Pittsburgh's Will Loevner returned home to win Sunday's DICK'S Sporting Goods Pittsburgh Marathon in 2:14:50, leading a record field of more than 50,000 runners through near-record cold around the city's signature loop. The Winchester Thurston graduate broke open the men's race in the closing miles, building a comfortable margin off the back of the West End climb and reeling in the final flat stretch into Point State Park as the favourite of an enthusiastic crowd that lined the streets in winter layers.

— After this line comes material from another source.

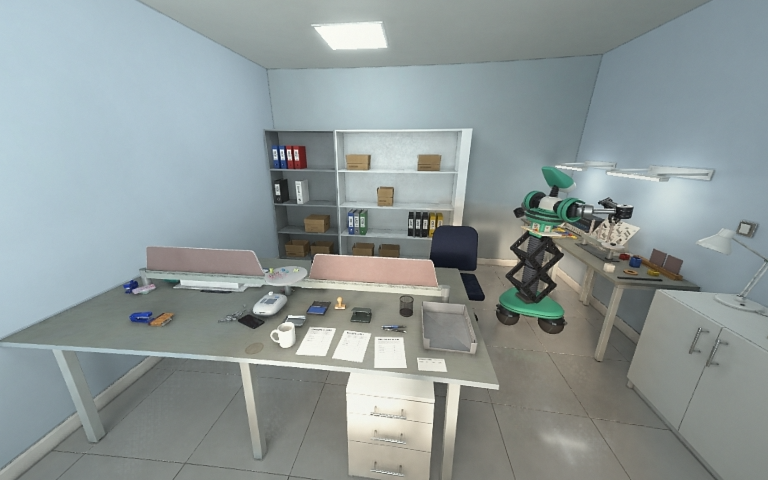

In the women's race Jane Bareikis became the first woman to win the Pittsburgh Marathon in three consecutive years, completing the city's hilly 26.2-mile loop in 2:30:31. The Illinois-based athlete controlled the race from the front through the early flats along the Allegheny River, opened a small cushion on the Liberty Avenue rollers and never gave it back, dedicating the win to a Pittsburgh community that has now adopted her as one of its own. Her hat-trick is the first by either man or woman in the race's modern era.

The half marathon, run concurrently across the early section of the marathon course, produced one of the standout results of the weekend. Mohammed El Youssfi led the men home in 1:01:43, sweeping past the Strip District at sub-4:43 pace to finish well clear of his nearest challenger. Buze Diriba Kejela took down the women's course record in 1:08:37, the Ethiopian's late surge across the Birmingham Bridge enough to break a mark that had stood for several editions of the city's signature spring weekend.

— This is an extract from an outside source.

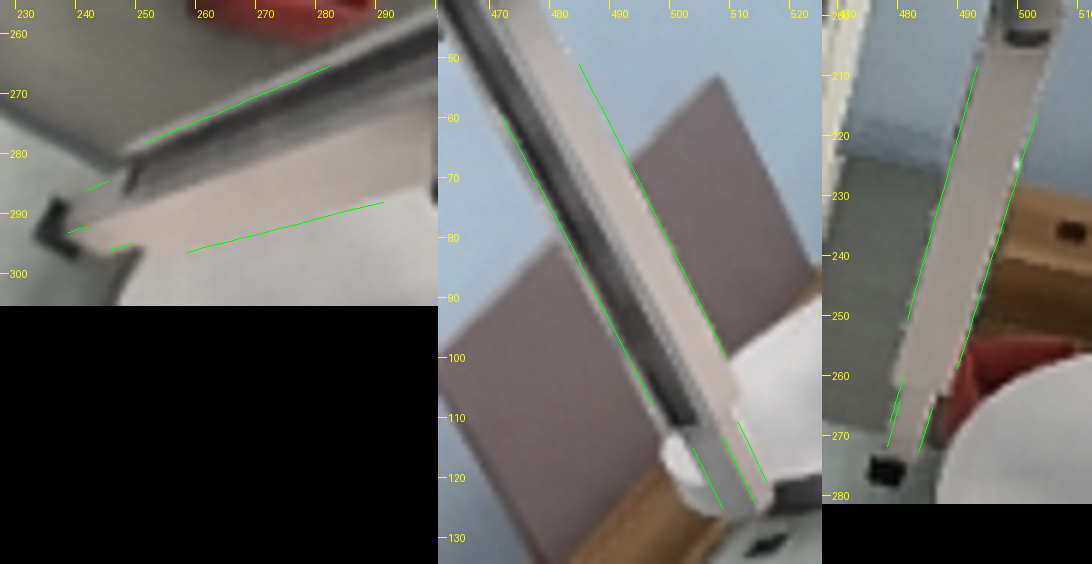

Race-day temperatures dropped to within a degree of the event's all-time record low at the 7am start, with a stiff north-westerly that turned the long Smithfield Street Bridge into a wind tunnel. Organisers said the cold did little to dampen turnout — entry numbers had already climbed past the 52,000 mark for the marathon, half marathon, 5K, marathon relay and kids races, the largest combined field in the event's 17-year history. Pittsburgh now sits firmly inside the second tier of US spring marathons by participation, behind only Boston and the New York event for sheer scale.

Loevner's winning time is some way short of the Pittsburgh course record but caps an encouraging spring for a runner who has bounced between the marathon and the trail circuit since college. Bareikis, meanwhile, will use the result to launch a summer block targeting an autumn marathon abroad, and confirmed at the post-race press conference that she intends to defend her title for a fourth time in 2027 — a feat that, if pulled off, would put her clear of the field in the city's record book and make a strong case for a permanent place on the Steel City finish-line wall.